In this regard, such encounters are also about arguments without an
end, which refuse to be "wrapped up." It is the disputes themselves
which often keep the interaction going, that keep people involved
in them, and that maintains a sense that no one kind of actor, nor
any kind of majority of them, have either the right or capacity to
declare anything resolved.
It is vital that the ongoing processes of experimenting with ICTs
and evolving new communication practices not simply reiterate the
predominance of a rationalist morality through which participants
all come to make a "right choice." What needs to be acknowledged is
that distinct communities live through various ways of
understanding and talking about their lived realities. The task is
not to reduce these differences to some kind of common denominator.

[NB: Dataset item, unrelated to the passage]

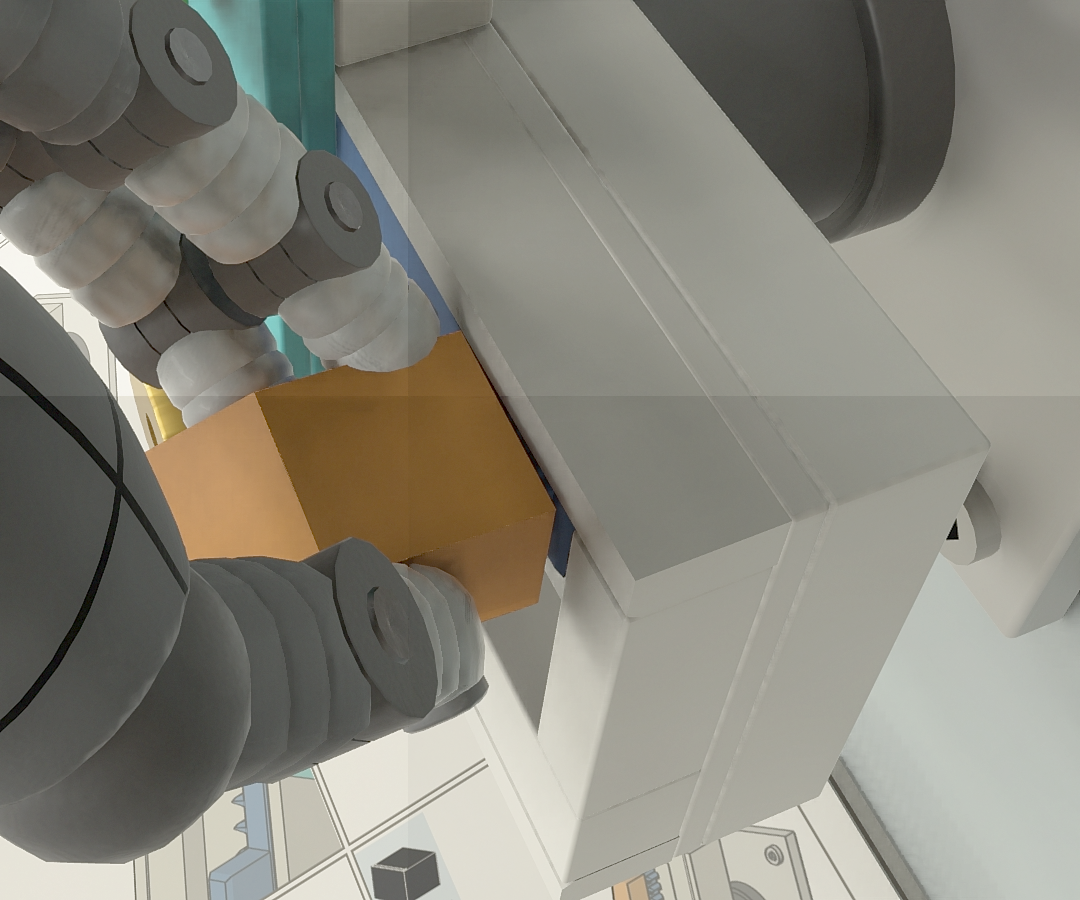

Instead, the task is to promote interaction among them so that the
scope of their affects can circumvent the specific identities and
places to which they have either been attributed or appropriated.

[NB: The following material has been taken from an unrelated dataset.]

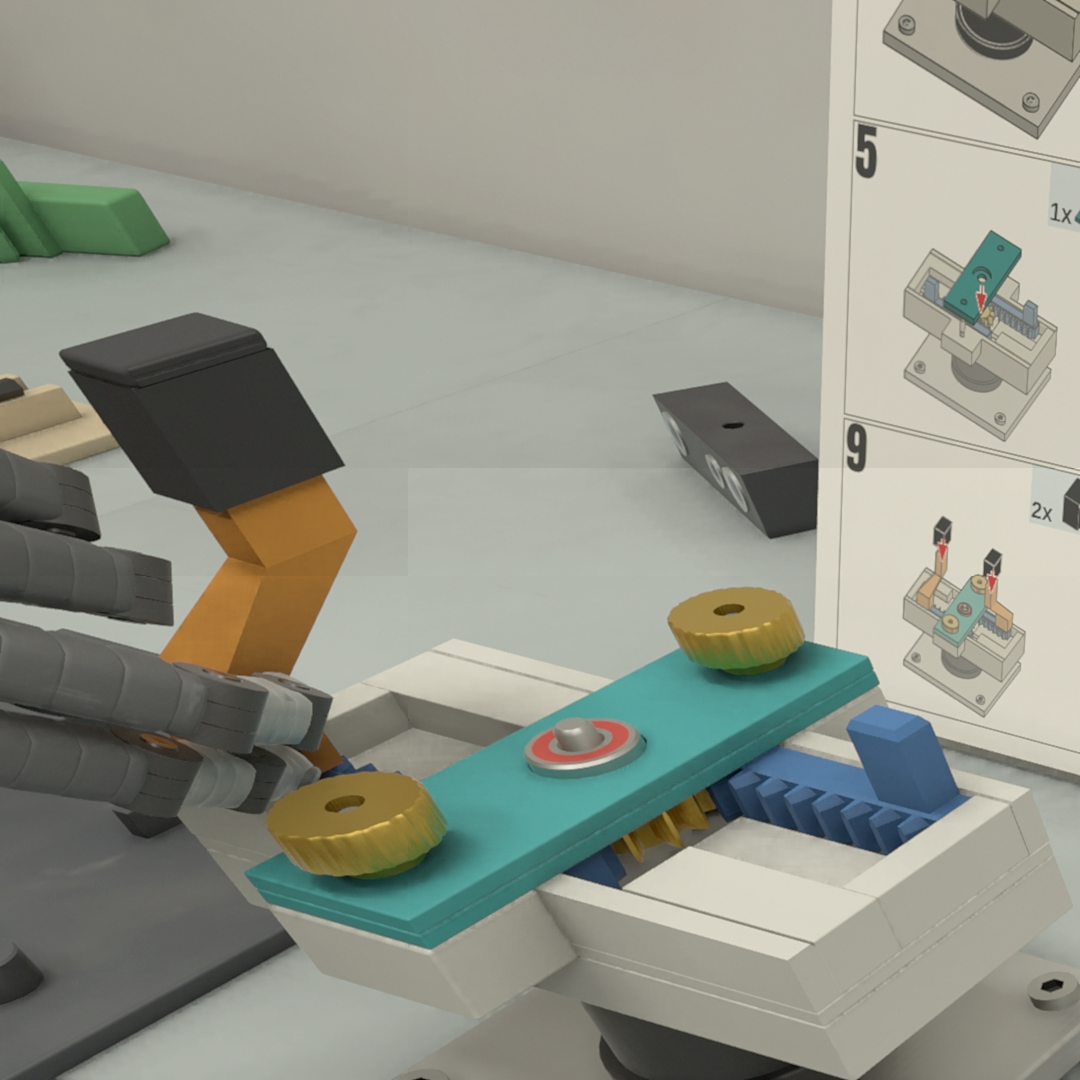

This interaction must go beyond "affirmative action", i. e. giving
groups and communities an equal shot at "giving it their best
shot." It must open up opportunities for participants to "try on"
different ways of making themselves known, for finding different
vehicles for inserting their experiences into larger domains- and
to do this with the cooperation of unfamiliar others. When a
community "comes to the stage" to make itself known, it does so not
by claiming to be "special" or "extraordinary"- and therefore
capable of being dismissed or rendered completely strange. They do
it in the name of a specific way of being ordinary; i. e, something
that allows them to stand out, but in a way that is not reducible
to the social identification of an identifiable group.

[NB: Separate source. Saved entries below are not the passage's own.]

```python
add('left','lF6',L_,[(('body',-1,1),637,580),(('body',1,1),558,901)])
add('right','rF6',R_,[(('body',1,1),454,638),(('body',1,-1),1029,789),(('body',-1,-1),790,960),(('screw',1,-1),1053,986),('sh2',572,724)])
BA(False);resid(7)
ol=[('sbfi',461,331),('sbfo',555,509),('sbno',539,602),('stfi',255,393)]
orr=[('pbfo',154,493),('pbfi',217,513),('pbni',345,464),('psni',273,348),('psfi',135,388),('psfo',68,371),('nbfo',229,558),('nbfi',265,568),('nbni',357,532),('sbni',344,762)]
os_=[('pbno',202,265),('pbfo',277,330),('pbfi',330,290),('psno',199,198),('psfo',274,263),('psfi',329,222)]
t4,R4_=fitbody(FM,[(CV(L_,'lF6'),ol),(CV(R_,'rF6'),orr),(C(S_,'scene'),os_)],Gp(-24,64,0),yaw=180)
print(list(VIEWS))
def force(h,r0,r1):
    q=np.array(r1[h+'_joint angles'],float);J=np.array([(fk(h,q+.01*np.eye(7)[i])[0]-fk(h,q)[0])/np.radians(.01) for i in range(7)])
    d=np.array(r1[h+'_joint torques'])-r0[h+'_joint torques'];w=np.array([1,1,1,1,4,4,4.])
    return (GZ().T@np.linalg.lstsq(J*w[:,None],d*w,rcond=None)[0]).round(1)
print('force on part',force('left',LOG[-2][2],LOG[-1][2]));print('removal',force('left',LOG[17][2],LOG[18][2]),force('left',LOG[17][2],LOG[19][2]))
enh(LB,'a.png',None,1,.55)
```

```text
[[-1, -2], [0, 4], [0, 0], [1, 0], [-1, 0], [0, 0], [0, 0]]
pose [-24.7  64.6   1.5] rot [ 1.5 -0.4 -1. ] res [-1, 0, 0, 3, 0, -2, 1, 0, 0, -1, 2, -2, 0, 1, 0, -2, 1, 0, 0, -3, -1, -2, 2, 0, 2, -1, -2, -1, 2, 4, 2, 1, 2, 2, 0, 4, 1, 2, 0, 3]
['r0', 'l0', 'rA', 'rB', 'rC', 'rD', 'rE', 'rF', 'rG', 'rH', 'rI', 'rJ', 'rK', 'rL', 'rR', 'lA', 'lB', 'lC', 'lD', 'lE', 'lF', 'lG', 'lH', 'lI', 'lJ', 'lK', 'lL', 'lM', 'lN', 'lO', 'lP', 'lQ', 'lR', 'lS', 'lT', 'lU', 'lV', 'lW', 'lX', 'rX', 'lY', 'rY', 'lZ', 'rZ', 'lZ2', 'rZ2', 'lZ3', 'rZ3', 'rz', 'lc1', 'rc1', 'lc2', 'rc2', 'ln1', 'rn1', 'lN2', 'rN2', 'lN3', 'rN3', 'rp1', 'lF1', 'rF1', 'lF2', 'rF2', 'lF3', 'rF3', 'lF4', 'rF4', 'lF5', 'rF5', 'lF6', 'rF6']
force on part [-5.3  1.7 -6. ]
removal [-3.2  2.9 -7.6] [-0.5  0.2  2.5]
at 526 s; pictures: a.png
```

The "problem" of the problems discussed in this dialogue is perhaps
that it is only the existence of problems that brings these
participants together in the first place. Even if the "problem of
Africa" becomes an arena for participants to vent feelings that
have little to do with the problems at hand or to simply display
knowledge and other facilities, the "problem" still remains the
primary organizing feature. If the "need" for the problem is to be
displaced, then space for a broader range of desires and
aspirations has to be made available.
This space is available only through an accruing process where many
different "affects" are being created--i. e. participant actions
operating on participant actions. In other words, where people are
convinced that their capacities are being enhanced in the ongoing
dialogue. What we see in this book is just how closed off
discussions about Africa conventionally are from such prospects.
There remains a strong need to reign in the possible implications
of an "affecting" dialogue--one which would reorient participants
to each other and allow something else to take place besides the
well-worn invocations that usually accompany discussion of issues
such as development and democracy.
Nevertheless, these dialogues do demonstrate a push toward
something in the making. They reflect some tentative momentum
toward creating a form of interchange that allows a highly
disparate group of participants to feel the impact of each other's
situation and experience. In this way, talk about democracy in
Africa tentatively pushes toward exemplifying democracy. For what
shapes and holds individuals and groups together as "citizens" and
peoples are not specific contracts or agreements. Rather, it rests
with the very process of them "calling something into being"
through their inquiries, autonomous responses, mutual
consultations, provocations, and experimentation- all practices
applied to changing the ways in which people and their experiences
are accorded value and significance.